A. Basically individuals have the opportunity to accept eternal life. One of these is to become a Christian and ask God to come into their life. There is a great theological debate about how close you can get to death to make that decision. Is it on your deathbed? Probably. Is it after you have died and been resuscitated? Possibly. How late is it that you can make that decision that God is in charge of the universe?
Q. If a Jew does not make that decision at all, are the tenets of your religion such that he gets eternal life or he does not get eternal life?
A. He does not.
Some members of the USF ophthalmology staff claimed that Rowsey favored Dr. Brad Fouraker because he was also a born-again Christian. Rowsey and Fouraker worked together in Oklahoma.
Q. And after he came to USF did you and he pray together?
A. Yes. . . .
Q. Where?
A. In my office.
Q. Okay. Now, how did that work? Can you give me an example, a particular situation where you and he prayed together?
A. He would come in and have tea in the afternoon and he would tell me how his patients were doing and I would tell him how my patients were doing, and he would tell me about any surgery he has done or any difficulties or complicated cases. And we would exchange that and I would say something like, "What's the biggest problem you have got today?" And he would say, "Well, I've got this perforation and I've got to go to surgery tonight," and I would say, "Can I pray about it?" And I would say something like, "Dear heavenly father, I thank you for Brad Fouraker's expertise.
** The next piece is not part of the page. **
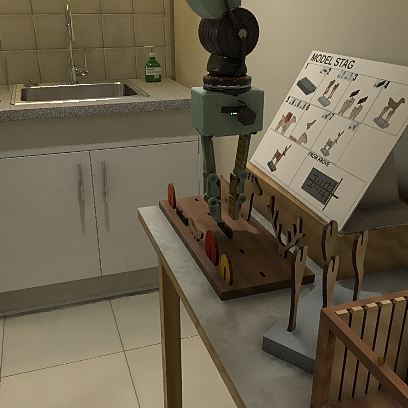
Give him the strength to stay up all night to do surgery and help this patient see again and we praise you for that, in your holy name."
Q. Door open or door closed?
A. Normally door closed.
Q. Did people in the department know that you and Dr. Fouraker were praying in there?
A. I would not know.
Q. Did you ever hear any talk about it?
A. No.
Q. Did you ever pray with Dr. Fouraker for things, like for equipment?
A. Probably.
Q. Okay. For staff?
A. Probably.
Q. Were any of your prayers with Dr. Fouraker for staff ever answered?
A. Well, we prayed for new personnel to come and new secretaries and new faculty members, their success. We felt that when the prayers were answered that we could move into the Eye Institute. It was finally completed, the doors were open, that we have the patient population, all those prayers were answered.
At the time of the deposition, Rowsey had left USF and gone to work for Gills at St. Luke's. So had Urban.
Q. While you were at the department, did you -- was it a practice of yours to bless people?
A. Normally people would ask me how I'm doing today and I would say, "I'm blessed and strong." I may say, "The Lord bless you today" as we exit or we leave company.
Q. Would you come up to people, touch them and tell them that they were blessed?
A. I may say, "The Lord bless you today."
Q. Okay.
A. I may say, "You're a blessing to me."
Q. And accompanied by a touch?
A. Often.
Q. Okay. You still -- I think you still do this, don't you?
A. I sure do. . . .
Q. Are you aware that people in the department, some people were uncomfortable with this blessing practice?
A. Not until I received this lawsuit, no.
Q. Are you aware now that some people were in fact uncomfortable with it?
A. Since I read the depositions, yes.
Q. Okay. And having read those, do you understand why it was that they were uncomfortable with it?
A. No.
Q. Okay. Since you have read the depositions, have you approached any of them and asked them why they were uncomfortable with it?
A. No.
Q. How come?
A. Dr. Gills told me not to hug Dr. Urban anymore.